Lucila Pellettieri, GPJ Argentina
It doesn’t help, says Manu Mireles, the academic secretary at Bachillerato Popular Travesti-Trans Mocha Celis, that the country still has a “deeply pathologizing health system for transvestite, trans and non-binary identities. We still have health professionals who are not trained with a gender and sexual diversity perspective [in mind].”
Discrimination is not exclusive to health care environments, but 64% of cases of violence against trans people in Argentina happen while accessing health services, according to data kept by the Centro de Documentación y Situación Trans en Latinoamérica y el Caribe, a community-based system that monitors the trans community. In fact, according to a 2022 study by Fundación Huésped and ATTTA, 7 out of 10 trans masculinities avoided consultations about their sexual and reproductive health for fear of suffering discrimination and violence in the health system.
There is no official data on how many trans and nonbinary people live in Argentina, but as of March, 12,320 people had changed their sex on their identity card.
Even before 2012, when the government passed the Gender Identity Law, which guarantees the right of every citizen to define their gender identity, the country had a track record of passing progressive civil rights laws and policies. In 2010, Argentina became the first Latin American country to legalize same-sex marriage. In July 2021, it became the first country in Latin America to recognize nonbinary identities, enabling citizens and non-national residents to choose a third gender category, “X” (neither male nor female), on identity cards and passports.
Organizations like ATTTA and Fundación Huésped, which act as intermediaries between health centers and trans people, are behind many of these changes. As part of these programs, advocates accompany trans people to consultations, advise and help them make medical appointments, and provide them with information about health care and subsidies.

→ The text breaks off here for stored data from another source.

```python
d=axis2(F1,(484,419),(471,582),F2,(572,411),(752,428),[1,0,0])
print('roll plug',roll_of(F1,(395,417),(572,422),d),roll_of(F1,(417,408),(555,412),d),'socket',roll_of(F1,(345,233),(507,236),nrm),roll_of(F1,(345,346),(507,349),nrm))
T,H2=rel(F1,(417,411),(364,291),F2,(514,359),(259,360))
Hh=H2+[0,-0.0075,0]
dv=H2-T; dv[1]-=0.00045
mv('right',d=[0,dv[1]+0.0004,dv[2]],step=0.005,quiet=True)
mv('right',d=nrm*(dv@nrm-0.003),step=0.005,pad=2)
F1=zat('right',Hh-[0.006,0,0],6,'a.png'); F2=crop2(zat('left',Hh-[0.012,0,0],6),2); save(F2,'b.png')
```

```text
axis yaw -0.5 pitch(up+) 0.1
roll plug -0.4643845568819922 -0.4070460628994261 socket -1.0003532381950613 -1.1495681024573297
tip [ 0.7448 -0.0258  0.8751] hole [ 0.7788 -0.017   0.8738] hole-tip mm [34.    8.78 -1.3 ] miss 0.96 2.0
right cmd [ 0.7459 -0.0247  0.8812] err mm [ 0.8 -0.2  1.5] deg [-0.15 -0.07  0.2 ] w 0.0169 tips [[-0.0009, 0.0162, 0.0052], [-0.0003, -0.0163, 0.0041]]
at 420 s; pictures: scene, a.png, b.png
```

“We can now say that today, there are 50- to 60-year-old trans women undergoing treatment with access to health care … though this could still be much better,” says Marcela Romero, president of ATTTA.
Lucila Pellettieri, GPJ Argentina
These aren’t the only organizations working to improve access to health care for the community. With the intervention of Bachillerato Popular Travesti-Trans Mocha Celis, Fredytika Murillo Seguin, who studies at the school, got an appointment for free dental prosthetics at a public hospital. Until recently, Murillo, a 51-year-old trans woman, had never received dental care. “There are still a lot of differences, a lot of prejudices,” she says. “Because of the way I am, there are places where, no matter how often you go, they’ll just make up excuses to avoid you, to not help you.”
Juan Sotelo, technical equipment consultant with the Ministry of Health’s Dirección de Respuesta al VIH, ITS, Hepatitis Virales y Tuberculosis, an office that advocates for inclusion in health care spaces, says the ministry provides training to interested centers. But while inclusion is a national policy, Sotelo says, the ministry does not have enforcement powers. Like states, each province can decide whether or not to follow the recommendations.
Cases like Murillo’s and Martínez’s are many now. There has been some progress, Romero says, but more needs to be done to make the health system more inclusive. Many in the community are afraid that with a life expectancy of 35 to 40 years, they can’t afford to wait.
“Social change takes time and nosotras, specifically nosotres and nosotros don’t have time,” Mireles from Bachillerato Popular Travesti-Trans Mocha Celis says, using gender-inclusive pronouns in Spanish. “We don’t have time to wait. … Our heads are full of muertos [the dead].” Mireles’ colleague was murdered just a day before this interview.